This is my second "Bachman book" (I read The Long Walk the year before I started blogging), and I have to say that this one definitely has a different feel to it than your average King novel...I suppose that could be because it was written in his very early days, even before Carrie.  The Long Walk is extremely King-esque in nature (macabre, gory, with an all-around dreadful premise), but Blaze is distinctly...not.  It has some elements that are recognizable from his other work (namely, a LOT of suspense, and a child playing a fairly central role), but otherwise I'd say this one could have flown under the pseudonym radar pretty cleanly.

Blaze is not a terribly long novel, but even so, it took me a bit to get into it.  It opens with a slow build as you learn more about Blaze's background, his now-dead crime partner George, and the kidnapping plot that he plans to execute alone.  I was finding the whole thing a bit blah, honestly, for the first 25% or so.  However, after that point, two things happen.  One, the story starts to flash back for longer periods into Blaze's past--and you learn a lot of things about his history that are rather disturbing.  And two, the actual kidnapping gets underway, which is pretty nail-biting.

(Side note: reading about a 6-month-old baby getting kidnapped (albeit fictionally) while you are feeding your 2-month-old baby is a good way to induce a blood pressure problem.)

The ending isn't particularly earth-shattering...in fact, it winds up pretty much the way you would expect, once you get to know Blaze.  But that's where the hook of this novel lies--with the characters.  As with so many other King works, he creates an amazingly complex protagonist, and given the short-ish length of this book, it's rather impressive that he was able to do that with Blaze.  If this book was really about the kidnapping, it would be called...The Kidnapping.  Or something.  (WHATEVER, nobody ever said I would be good at choosing book titles, you get my point.)  But it's not, and by the end you'll know why.

So, despite the slow start, Blaze hooked me well before the mid-point and kept me along for the ride all the way to the last word.  A bit of a cleaner ending than I'm used to with Stephen King, but if you want to see a different side of his repertoire, definitely give this one a try.

This was my second pick from the TBR Book Baggie and a good one at that! My next pick from the baggie is:

Gone With The Wind by Margaret Mitchell!

Oooooh a 30 Before 35 book!  EXCITING!!  Gonna take me a while to finish that chunkster though...

Friday, February 14, 2014

Literary Love: Short and Sweet


Hello, valentines!

All week long, I've been dying to jump in and contribute a post to the Literary Love event (being hosted by Estella's Revenge, Doing Dewey, Love at First Book, and From Isi).  Each day, I wake up and say, "This is the day!  I will write this post TODAY!"  And then...Tater Tot wakes up and wants to be fed, and Small Fry wakes up and starts demanding eggs WITH CHEESE, and we have to be at playgroup by 9:30, and the sink is full and I have to work out at some point? and did anyone go grocery shopping this week? and now suddenly it's 9pm and please just hand me a glass of wine so I can watch more Olympics.

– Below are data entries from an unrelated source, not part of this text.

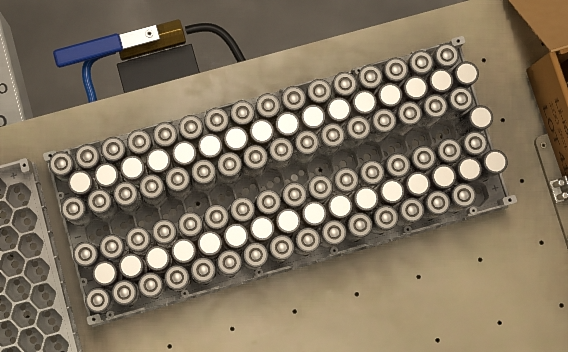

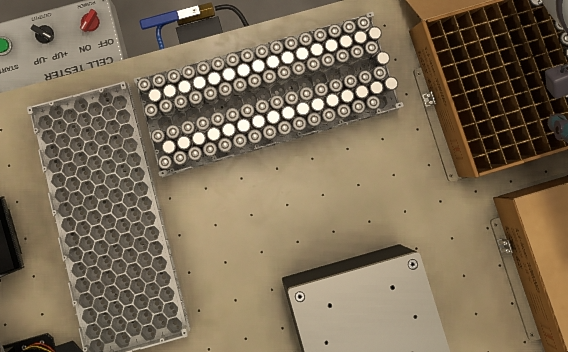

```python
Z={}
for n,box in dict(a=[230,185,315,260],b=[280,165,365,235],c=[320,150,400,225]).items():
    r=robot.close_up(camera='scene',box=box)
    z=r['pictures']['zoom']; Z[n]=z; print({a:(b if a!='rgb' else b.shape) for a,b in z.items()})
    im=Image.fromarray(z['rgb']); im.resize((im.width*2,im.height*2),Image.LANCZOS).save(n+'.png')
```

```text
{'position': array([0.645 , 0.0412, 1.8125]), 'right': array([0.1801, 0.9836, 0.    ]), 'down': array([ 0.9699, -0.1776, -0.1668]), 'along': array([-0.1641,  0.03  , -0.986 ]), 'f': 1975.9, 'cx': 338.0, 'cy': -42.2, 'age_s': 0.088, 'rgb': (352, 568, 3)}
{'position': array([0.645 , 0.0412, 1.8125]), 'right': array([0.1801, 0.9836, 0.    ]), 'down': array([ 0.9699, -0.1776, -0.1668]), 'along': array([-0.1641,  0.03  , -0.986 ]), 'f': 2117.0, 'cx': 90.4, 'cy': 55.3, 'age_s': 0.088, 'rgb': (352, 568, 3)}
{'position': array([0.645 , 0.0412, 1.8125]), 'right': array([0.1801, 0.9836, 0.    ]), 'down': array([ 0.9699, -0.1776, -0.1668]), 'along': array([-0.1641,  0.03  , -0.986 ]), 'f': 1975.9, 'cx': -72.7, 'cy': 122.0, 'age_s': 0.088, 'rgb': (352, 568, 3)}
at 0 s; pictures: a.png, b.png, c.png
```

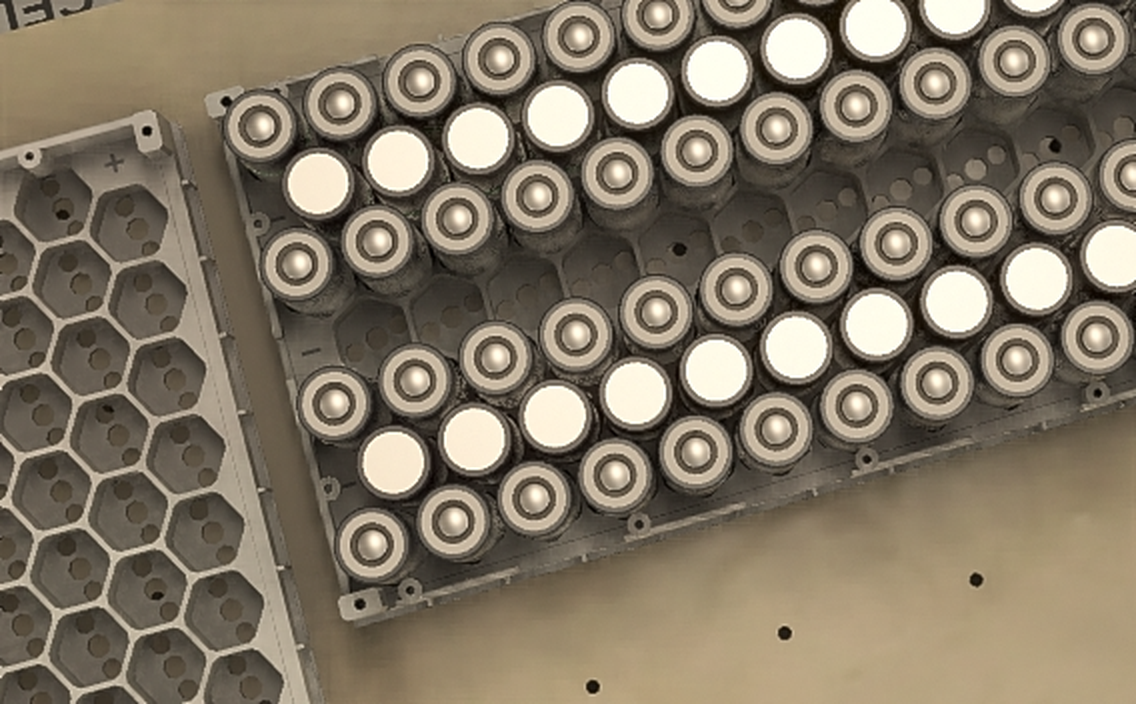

So, in honor of me not having time to do anything ever, I thought I'd give you a quick list of my favorite short (ish) novels that pack a big punch in a small number of pages.

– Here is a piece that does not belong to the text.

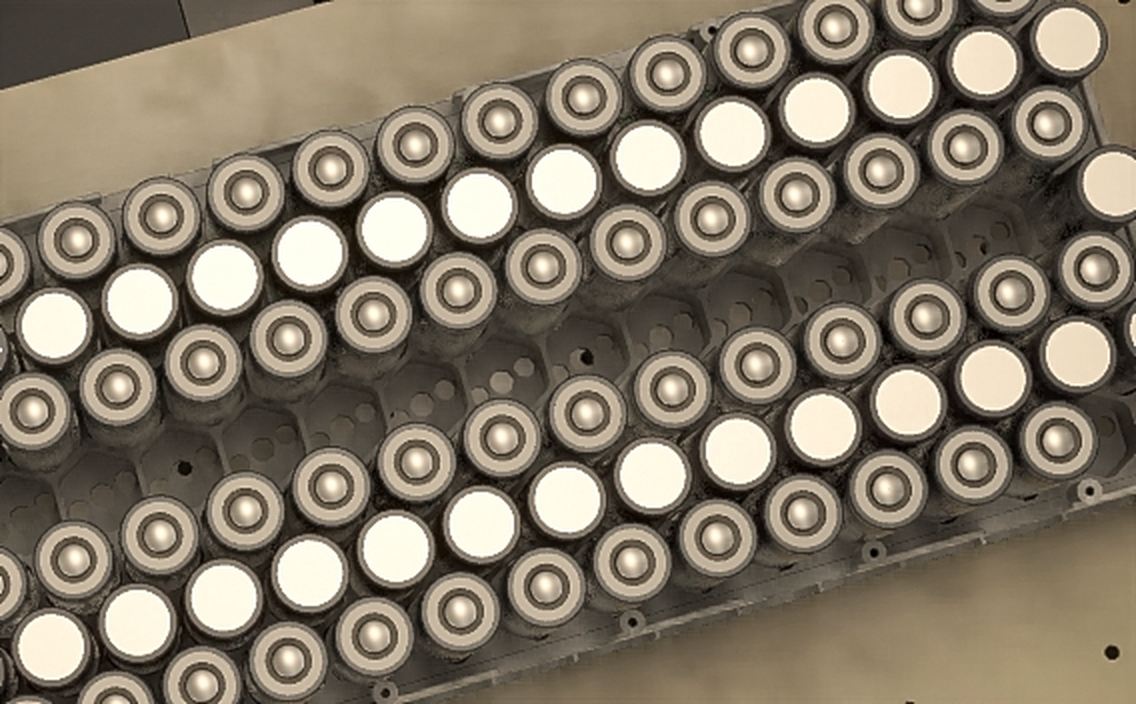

1. The Five People You Meet in Heaven by Mitch Albom
Much like all of Albom's other work: beautiful, moving, thought-provoking, no matter what your religious beliefs.  One of my all time favorite books!

2. The Alchemist by Paulo Coelho
An inspiring story that's sure to make you think about what your "personal legend" will be.  I wish I had gotten this as a high school graduation gift--it would have given me a lot to mull over!

3. Full Dark, No Stars by Stephen King
Kind of cheating, because this book is not short.  BUT, it's made up of short STORIES (novellas, really), so that works, right?  I love SK's short works and this collection is phenomenal.  (Also, not super horrific/gory, for those that shy away from his more...brutal stuff.)

4. Lord of the Flies by William Golding
One of my favorite classics!  Not only is the storyline engaging, but I like the allegorical message it conveys about human instincts and society.

5. Naked Pictures of Famous People by Jon Stewart
It's Jon Stewart.  Writing like Jon Stewart.  You need no further prompting.

What are your favorite short books?

Monday, October 21, 2013

Book Review: Doctor Sleep by Stephen King (#SleepAlong!)


Title: Doctor Sleep
Author: Stephen King
Publisher: Scribner
Publication Date: September 24, 2013
Source: personal purchase

Plot Summary from Goodreads:

On highways across America, a tribe of people called The True Knot travel in search of sustenance. They look harmless—mostly old, lots of polyester, and married to their RVs. But as Dan Torrance knows, and spunky twelve-year-old Abra Stone learns, The True Knot are quasi-immortal, living off the “steam” that children with the “shining” produce when they are slowly tortured to death.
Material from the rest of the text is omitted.